The Telecom Regulatory Authority of India (TRAI) has defended its recent amendments to the regulatory framework for the broadcasting sector stating that it has been done to address the anomalies such as excessive price hikes by broadcasters in a la carte prices of channels and other issues concerning network capacity fee faced by consumers.
It added that these changes balance the interests of both the broadcasters and the Distribution Platform Operators (DPOs) by creating a level-playing field.
Last week, the Indian Broadcasting Foundation had expressed grave concerns regarding the amendments, calling them “arbitrary” and stated that they will trigger large-scale disruptions and adversely impact the growth of the sector.

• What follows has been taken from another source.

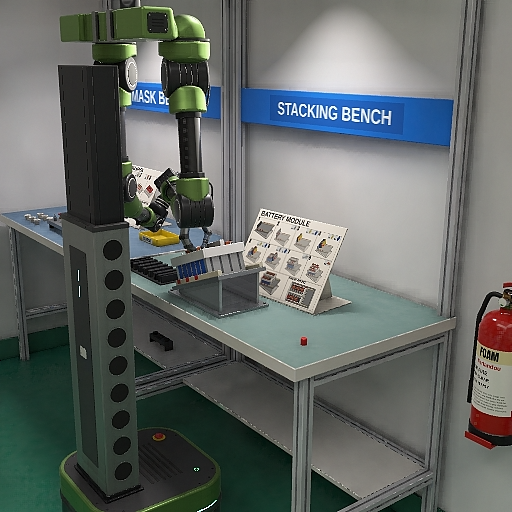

Addressing a press conference on Monday, TRAI Chairman RS Sharma said: “The purpose of bringing these amendments was to fine-tune the regulatory framework and address the aberrations in the framework that we have observed in the past one year. Our primary focus is consumer empowerment.”
Twin conditions
To a query on the twin-conditions imposed on bouquet discounts, he said: “We are certainly not against bouquets but we are against any attempts to distort the choices of consumers by making a la carte pricing illusory.” He added that this view has been endorsed by the Supreme Court.
Elaborating, TRAI Secretary SK Gupta said: “When the NTO was implemented in December 2018, some of the leading broadcasters increased the MRP of some of their channels by more than 200 per cent in line with the earlier ceiling of MRP of ₹19 for a channel to become part of the bouquet. As a regulator, it’s our duty to ensure such an aberration does not happen, and consumers should not face hardships due to such a price hike.”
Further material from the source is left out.